The camera is placed with its central field of view in a horizontal plane. When the mast assembly 40 is fixed and vertical, the camera means 90 is preferable fixed to the carriage assembly 70 with its central axis horizontal. While the mast assembly of many fork lift trucks are vertically orientated, some trucks may include mast assemblies which are tilted relative to vertical or which may be tiltable, such as the Crown models FC, RC and SC counterbalanced rider trucks. When a camera is used on a truck with a permanently tilted mast assembly, the camera view is simply aligned to be horizontal. When a camera is mounted on a truck with a tiltable mast, the actual tilt position of the mast must be positioned to a known angle before the central view of the camera can be assumed to be in a horizontal plane for purposes of vertical positioning of the carriage assembly.
In normal operation of placing the forks into a pallet, an operator will adjust the height of carriage assembly 70 so that the reticle's horizontal bar 161 will align to an operator's estimated position, or with the bottom of a marker 162 mounted on front surface of a horizontal section 164 of a storage rack. The marker 162 may be employed to insure a more precise vertical alignment of the forks. The bottom of the marker 162 shown is typically three inches below the top of the horizontal section 164.
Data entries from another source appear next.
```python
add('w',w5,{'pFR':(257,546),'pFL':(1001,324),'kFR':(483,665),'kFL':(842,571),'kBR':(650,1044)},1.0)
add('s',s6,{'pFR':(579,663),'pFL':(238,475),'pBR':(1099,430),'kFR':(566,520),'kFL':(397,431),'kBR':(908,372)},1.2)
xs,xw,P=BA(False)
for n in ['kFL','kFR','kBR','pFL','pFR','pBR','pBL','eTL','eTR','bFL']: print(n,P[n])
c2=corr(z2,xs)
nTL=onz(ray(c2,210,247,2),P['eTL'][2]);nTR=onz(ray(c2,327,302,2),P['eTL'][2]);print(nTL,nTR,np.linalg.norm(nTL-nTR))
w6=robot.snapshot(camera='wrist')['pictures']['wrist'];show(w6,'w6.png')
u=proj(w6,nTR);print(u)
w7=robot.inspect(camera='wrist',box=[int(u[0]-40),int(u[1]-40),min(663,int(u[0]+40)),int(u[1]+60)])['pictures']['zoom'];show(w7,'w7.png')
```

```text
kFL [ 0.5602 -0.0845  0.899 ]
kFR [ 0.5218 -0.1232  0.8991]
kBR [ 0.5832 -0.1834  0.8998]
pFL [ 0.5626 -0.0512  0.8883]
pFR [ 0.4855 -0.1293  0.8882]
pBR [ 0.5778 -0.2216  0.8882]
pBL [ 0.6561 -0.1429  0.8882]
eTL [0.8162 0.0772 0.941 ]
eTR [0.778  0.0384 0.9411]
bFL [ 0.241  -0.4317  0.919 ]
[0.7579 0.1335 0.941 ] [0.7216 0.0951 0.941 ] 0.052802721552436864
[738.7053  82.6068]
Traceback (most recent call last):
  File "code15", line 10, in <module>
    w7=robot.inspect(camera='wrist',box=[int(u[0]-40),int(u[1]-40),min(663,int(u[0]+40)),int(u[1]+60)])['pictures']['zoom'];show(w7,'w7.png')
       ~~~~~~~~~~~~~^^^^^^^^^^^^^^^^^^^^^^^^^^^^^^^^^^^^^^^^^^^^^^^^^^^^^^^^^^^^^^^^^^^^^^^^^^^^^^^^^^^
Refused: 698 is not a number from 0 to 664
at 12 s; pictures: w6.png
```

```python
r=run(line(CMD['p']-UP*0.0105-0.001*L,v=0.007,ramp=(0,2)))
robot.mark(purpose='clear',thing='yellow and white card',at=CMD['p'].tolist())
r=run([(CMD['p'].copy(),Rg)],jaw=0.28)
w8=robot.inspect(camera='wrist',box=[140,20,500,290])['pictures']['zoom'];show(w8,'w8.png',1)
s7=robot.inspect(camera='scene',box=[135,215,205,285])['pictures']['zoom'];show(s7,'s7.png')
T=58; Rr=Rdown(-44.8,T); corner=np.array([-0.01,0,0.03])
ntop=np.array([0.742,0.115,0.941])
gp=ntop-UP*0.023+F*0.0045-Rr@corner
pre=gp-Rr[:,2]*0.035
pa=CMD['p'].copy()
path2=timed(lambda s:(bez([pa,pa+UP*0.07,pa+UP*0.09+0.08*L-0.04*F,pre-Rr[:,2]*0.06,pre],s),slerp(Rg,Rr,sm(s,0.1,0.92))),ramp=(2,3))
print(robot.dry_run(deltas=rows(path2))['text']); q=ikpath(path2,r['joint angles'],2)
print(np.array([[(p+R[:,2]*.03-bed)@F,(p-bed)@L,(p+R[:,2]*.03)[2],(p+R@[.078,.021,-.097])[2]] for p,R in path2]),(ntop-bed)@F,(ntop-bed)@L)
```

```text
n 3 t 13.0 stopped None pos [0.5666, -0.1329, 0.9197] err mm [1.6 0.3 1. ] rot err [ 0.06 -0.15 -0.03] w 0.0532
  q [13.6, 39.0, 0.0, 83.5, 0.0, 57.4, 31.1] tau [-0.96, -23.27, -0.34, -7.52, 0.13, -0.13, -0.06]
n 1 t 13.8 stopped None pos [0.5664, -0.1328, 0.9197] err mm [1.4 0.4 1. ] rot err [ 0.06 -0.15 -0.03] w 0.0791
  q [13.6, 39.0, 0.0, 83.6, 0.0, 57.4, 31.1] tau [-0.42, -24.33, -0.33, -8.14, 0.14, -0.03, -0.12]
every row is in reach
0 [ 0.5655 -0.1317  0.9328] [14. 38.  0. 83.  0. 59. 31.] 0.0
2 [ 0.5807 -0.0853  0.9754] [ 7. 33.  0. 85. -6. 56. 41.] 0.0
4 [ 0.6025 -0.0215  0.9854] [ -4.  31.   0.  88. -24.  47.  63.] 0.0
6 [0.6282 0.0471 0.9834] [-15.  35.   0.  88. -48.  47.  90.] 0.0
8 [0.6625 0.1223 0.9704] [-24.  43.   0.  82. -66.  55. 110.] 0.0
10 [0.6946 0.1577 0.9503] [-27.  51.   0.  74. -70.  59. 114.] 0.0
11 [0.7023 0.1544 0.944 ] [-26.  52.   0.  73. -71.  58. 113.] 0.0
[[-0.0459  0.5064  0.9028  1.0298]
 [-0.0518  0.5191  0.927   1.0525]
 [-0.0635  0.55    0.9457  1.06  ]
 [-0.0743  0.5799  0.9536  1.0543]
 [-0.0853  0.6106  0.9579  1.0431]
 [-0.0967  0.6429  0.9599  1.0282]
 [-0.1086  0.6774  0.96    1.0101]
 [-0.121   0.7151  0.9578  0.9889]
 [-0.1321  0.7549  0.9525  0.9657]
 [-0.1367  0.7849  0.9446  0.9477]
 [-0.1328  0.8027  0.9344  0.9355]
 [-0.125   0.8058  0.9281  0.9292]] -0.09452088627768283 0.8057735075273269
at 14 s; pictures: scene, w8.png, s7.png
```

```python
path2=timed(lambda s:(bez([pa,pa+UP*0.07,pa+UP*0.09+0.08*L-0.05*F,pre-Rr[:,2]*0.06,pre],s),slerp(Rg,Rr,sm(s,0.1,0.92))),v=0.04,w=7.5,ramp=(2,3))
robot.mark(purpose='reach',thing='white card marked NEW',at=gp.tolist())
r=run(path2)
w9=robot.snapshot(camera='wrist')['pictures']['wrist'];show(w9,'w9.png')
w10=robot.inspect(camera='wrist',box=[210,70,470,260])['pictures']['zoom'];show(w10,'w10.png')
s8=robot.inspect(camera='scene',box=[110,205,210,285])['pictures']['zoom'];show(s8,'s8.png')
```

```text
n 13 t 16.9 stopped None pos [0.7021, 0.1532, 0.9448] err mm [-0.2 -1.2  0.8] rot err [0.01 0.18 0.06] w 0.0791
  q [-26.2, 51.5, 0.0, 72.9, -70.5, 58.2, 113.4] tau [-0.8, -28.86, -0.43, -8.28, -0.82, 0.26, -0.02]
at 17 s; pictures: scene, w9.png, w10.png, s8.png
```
The various truck function that are controlled by control handle 29 are selected by a push button 175 on the control handle and are represented by icons 170 placed both on the monitor 100 and on an operator's display panel located above the operator's compartment. Icon 171 represents side-to-side control of the forks; icon 172 represents fork tilt control; icon 173 represents horizontal extension or reach of the forks by means of the reach mechanism 60; and icon 174 represent raising and lowering the fork carriage assembly. The icons in the embodiment shown are printed and attached to the face of the monitor 100, but they could also be represented by an electronically generated icon.
When the push button switch 175 on the control handle 29 is pressed, the various functions are sequentially selected. Since the operator will be controlling the operation of the forks primarily by reference to the monitor 100 when the forks are not in view, it is a convenience to provide information relative to the function selected along with a view of the field in front of the forks and the level position of the forks at the same place, on the video monitor 100. This is done by a function display generator 178 which causes the area on the video monitor directly behind the icon representing the selected function to be illuminated, or by electronically generating a brightened icon.
FIG. 13 is a block diagram showing in simplified form the electrical connections from the camera means and level sensor movably mounted on the mast assembly to an interface circuit 180, a bus 185 which connects the mast to the body of the truck where the signals are passed to a pattern generator 190, which includes a fork level bar and reference generator 192, an aiming reticle generator 194, and a function display generator 178.
The camera means 90 of the present invention may take several forms. In one form, shown in FIG. 14, a single or first camera 92 is mounted in a housing 94 which may be moved vertically either by sliding in the carriage assembly 70 or, as shown in FIG. 16, in a housing 305 supported on the carriage assembly 70 by means of a parallelogram device 300.
The camera means 90 may also include a second camera. In one embodiment, the second camera may be a camera 96 (FIG. 14) mounted above the first camera in the housing 94. In this embodiment, the second camera 96 will be placed above the first camera, closer to the plane of the forks 50. In another embodiment, the second camera will be camera 98 (FIG. 15) mounted centrally between the forks 50 on the fork carriage 55, but behind the vertical component 131 to protect it against damage by contact with a pallet or its load. The camera 98 will also be located above the bottom plane of the forks 50 to protect the camera from damage whenever the forks are lowered to the floor. The view of camera 98 will typically be located near the top plane of the forks 50.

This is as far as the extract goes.